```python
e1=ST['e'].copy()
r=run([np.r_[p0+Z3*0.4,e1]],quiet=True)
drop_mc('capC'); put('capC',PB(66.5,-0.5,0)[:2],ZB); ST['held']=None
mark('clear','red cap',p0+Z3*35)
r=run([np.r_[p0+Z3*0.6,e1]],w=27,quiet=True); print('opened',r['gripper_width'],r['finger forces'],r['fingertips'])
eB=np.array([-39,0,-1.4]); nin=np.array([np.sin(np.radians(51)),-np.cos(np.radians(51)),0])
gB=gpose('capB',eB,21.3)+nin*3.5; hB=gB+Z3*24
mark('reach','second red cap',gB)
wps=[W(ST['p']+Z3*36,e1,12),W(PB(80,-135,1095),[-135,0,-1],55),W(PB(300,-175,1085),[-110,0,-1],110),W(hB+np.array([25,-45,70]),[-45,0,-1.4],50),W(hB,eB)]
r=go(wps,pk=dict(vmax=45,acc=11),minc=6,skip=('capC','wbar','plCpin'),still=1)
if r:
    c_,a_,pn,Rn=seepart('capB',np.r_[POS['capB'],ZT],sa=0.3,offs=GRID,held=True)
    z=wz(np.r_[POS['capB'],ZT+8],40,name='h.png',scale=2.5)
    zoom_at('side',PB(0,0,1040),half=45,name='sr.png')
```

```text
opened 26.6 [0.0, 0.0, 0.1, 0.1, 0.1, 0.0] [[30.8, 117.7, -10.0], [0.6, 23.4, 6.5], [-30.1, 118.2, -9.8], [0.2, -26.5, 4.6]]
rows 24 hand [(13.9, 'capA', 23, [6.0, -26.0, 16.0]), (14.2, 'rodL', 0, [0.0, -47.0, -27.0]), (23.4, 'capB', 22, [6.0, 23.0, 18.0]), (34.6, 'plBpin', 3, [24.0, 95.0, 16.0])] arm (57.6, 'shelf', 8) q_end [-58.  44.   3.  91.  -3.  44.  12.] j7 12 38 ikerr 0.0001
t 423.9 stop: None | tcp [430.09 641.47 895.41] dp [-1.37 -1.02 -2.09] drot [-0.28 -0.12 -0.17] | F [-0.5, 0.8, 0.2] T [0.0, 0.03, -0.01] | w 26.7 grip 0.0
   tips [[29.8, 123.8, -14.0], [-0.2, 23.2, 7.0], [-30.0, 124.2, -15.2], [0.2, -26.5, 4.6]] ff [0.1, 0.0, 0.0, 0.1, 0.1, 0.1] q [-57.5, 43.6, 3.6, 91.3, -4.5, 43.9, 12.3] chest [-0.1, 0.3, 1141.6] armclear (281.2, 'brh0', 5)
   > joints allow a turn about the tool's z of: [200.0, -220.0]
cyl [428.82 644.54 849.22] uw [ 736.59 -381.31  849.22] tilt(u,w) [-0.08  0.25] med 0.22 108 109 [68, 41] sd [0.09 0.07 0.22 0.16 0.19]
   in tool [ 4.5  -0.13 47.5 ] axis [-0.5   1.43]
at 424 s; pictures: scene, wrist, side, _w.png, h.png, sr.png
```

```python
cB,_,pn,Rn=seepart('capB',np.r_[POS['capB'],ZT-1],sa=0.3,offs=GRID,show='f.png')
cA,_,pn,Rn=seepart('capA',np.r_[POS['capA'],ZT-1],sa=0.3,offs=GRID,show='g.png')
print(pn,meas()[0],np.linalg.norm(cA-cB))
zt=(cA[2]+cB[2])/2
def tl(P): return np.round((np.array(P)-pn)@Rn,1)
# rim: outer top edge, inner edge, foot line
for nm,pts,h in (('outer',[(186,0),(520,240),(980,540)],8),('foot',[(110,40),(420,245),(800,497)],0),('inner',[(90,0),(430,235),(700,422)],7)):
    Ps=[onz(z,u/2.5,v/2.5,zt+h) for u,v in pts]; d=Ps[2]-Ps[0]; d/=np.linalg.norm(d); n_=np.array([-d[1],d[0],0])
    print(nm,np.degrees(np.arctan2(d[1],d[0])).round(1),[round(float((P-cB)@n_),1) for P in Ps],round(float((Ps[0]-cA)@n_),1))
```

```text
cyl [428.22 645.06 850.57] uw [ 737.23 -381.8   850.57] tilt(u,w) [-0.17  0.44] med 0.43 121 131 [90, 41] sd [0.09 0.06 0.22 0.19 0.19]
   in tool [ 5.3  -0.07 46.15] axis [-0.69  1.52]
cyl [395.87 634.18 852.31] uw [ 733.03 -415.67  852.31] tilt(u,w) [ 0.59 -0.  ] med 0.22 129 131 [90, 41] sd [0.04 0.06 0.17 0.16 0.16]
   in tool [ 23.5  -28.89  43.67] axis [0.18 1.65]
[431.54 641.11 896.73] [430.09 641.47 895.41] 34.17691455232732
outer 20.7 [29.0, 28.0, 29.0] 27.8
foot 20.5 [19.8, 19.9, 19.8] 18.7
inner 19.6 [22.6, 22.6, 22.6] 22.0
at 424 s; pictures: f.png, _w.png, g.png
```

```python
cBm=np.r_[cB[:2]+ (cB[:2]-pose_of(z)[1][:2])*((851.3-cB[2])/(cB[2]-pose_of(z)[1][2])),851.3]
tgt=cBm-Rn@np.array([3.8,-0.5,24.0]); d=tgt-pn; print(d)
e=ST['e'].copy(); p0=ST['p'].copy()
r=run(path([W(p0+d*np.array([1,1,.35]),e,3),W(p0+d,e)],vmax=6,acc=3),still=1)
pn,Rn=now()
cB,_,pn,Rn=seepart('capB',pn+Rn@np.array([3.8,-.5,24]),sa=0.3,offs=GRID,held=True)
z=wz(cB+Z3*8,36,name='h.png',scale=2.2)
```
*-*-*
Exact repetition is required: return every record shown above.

```python
e1=ST['e'].copy()
r=run([np.r_[p0+Z3*0.4,e1]],quiet=True)
drop_mc('capC'); put('capC',PB(66.5,-0.5,0)[:2],ZB); ST['held']=None
mark('clear','red cap',p0+Z3*35)
r=run([np.r_[p0+Z3*0.6,e1]],w=27,quiet=True); print('opened',r['gripper_width'],r['finger forces'],r['fingertips'])
eB=np.array([-39,0,-1.4]); nin=np.array([np.sin(np.radians(51)),-np.cos(np.radians(51)),0])
gB=gpose('capB',eB,21.3)+nin*3.5; hB=gB+Z3*24
mark('reach','second red cap',gB)
wps=[W(ST['p']+Z3*36,e1,12),W(PB(80,-135,1095),[-135,0,-1],55),W(PB(300,-175,1085),[-110,0,-1],110),W(hB+np.array([25,-45,70]),[-45,0,-1.4],50),W(hB,eB)]
r=go(wps,pk=dict(vmax=45,acc=11),minc=6,skip=('capC','wbar','plCpin'),still=1)
if r:
    c_,a_,pn,Rn=seepart('capB',np.r_[POS['capB'],ZT],sa=0.3,offs=GRID,held=True)
    z=wz(np.r_[POS['capB'],ZT+8],40,name='h.png',scale=2.5)
    zoom_at('side',PB(0,0,1040),half=45,name='sr.png')
```

```text
opened 26.6 [0.0, 0.0, 0.1, 0.1, 0.1, 0.0] [[30.8, 117.7, -10.0], [0.6, 23.4, 6.5], [-30.1, 118.2, -9.8], [0.2, -26.5, 4.6]]
rows 24 hand [(13.9, 'capA', 23, [6.0, -26.0, 16.0]), (14.2, 'rodL', 0, [0.0, -47.0, -27.0]), (23.4, 'capB', 22, [6.0, 23.0, 18.0]), (34.6, 'plBpin', 3, [24.0, 95.0, 16.0])] arm (57.6, 'shelf', 8) q_end [-58.  44.   3.  91.  -3.  44.  12.] j7 12 38 ikerr 0.0001
t 423.9 stop: None | tcp [430.09 641.47 895.41] dp [-1.37 -1.02 -2.09] drot [-0.28 -0.12 -0.17] | F [-0.5, 0.8, 0.2] T [0.0, 0.03, -0.01] | w 26.7 grip 0.0
   tips [[29.8, 123.8, -14.0], [-0.2, 23.2, 7.0], [-30.0, 124.2, -15.2], [0.2, -26.5, 4.6]] ff [0.1, 0.0, 0.0, 0.1, 0.1, 0.1] q [-57.5, 43.6, 3.6, 91.3, -4.5, 43.9, 12.3] chest [-0.1, 0.3, 1141.6] armclear (281.2, 'brh0', 5)
   > joints allow a turn about the tool's z of: [200.0, -220.0]
cyl [428.82 644.54 849.22] uw [ 736.59 -381.31  849.22] tilt(u,w) [-0.08  0.25] med 0.22 108 109 [68, 41] sd [0.09 0.07 0.22 0.16 0.19]
   in tool [ 4.5  -0.13 47.5 ] axis [-0.5   1.43]
at 424 s; pictures: scene, wrist, side, _w.png, h.png, sr.png
```

```python
cB,_,pn,Rn=seepart('capB',np.r_[POS['capB'],ZT-1],sa=0.3,offs=GRID,show='f.png')
cA,_,pn,Rn=seepart('capA',np.r_[POS['capA'],ZT-1],sa=0.3,offs=GRID,show='g.png')
print(pn,meas()[0],np.linalg.norm(cA-cB))
zt=(cA[2]+cB[2])/2
def tl(P): return np.round((np.array(P)-pn)@Rn,1)
# rim: outer top edge, inner edge, foot line
for nm,pts,h in (('outer',[(186,0),(520,240),(980,540)],8),('foot',[(110,40),(420,245),(800,497)],0),('inner',[(90,0),(430,235),(700,422)],7)):
    Ps=[onz(z,u/2.5,v/2.5,zt+h) for u,v in pts]; d=Ps[2]-Ps[0]; d/=np.linalg.norm(d); n_=np.array([-d[1],d[0],0])
    print(nm,np.degrees(np.arctan2(d[1],d[0])).round(1),[round(float((P-cB)@n_),1) for P in Ps],round(float((Ps[0]-cA)@n_),1))
```

```text
cyl [428.22 645.06 850.57] uw [ 737.23 -381.8   850.57] tilt(u,w) [-0.17  0.44] med 0.43 121 131 [90, 41] sd [0.09 0.06 0.22 0.19 0.19]
   in tool [ 5.3  -0.07 46.15] axis [-0.69  1.52]
cyl [395.87 634.18 852.31] uw [ 733.03 -415.67  852.31] tilt(u,w) [ 0.59 -0.  ] med 0.22 129 131 [90, 41] sd [0.04 0.06 0.17 0.16 0.16]
   in tool [ 23.5  -28.89  43.67] axis [0.18 1.65]
[431.54 641.11 896.73] [430.09 641.47 895.41] 34.17691455232732
outer 20.7 [29.0, 28.0, 29.0] 27.8
foot 20.5 [19.8, 19.9, 19.8] 18.7
inner 19.6 [22.6, 22.6, 22.6] 22.0
at 424 s; pictures: f.png, _w.png, g.png
```

```python
cBm=np.r_[cB[:2]+ (cB[:2]-pose_of(z)[1][:2])*((851.3-cB[2])/(cB[2]-pose_of(z)[1][2])),851.3]
tgt=cBm-Rn@np.array([3.8,-0.5,24.0]); d=tgt-pn; print(d)
e=ST['e'].copy(); p0=ST['p'].copy()
r=run(path([W(p0+d*np.array([1,1,.35]),e,3),W(p0+d,e)],vmax=6,acc=3),still=1)
pn,Rn=now()
cB,_,pn,Rn=seepart('capB',pn+Rn@np.array([3.8,-.5,24]),sa=0.3,offs=GRID,held=True)
z=wz(cB+Z3*8,36,name='h.png',scale=2.2)
```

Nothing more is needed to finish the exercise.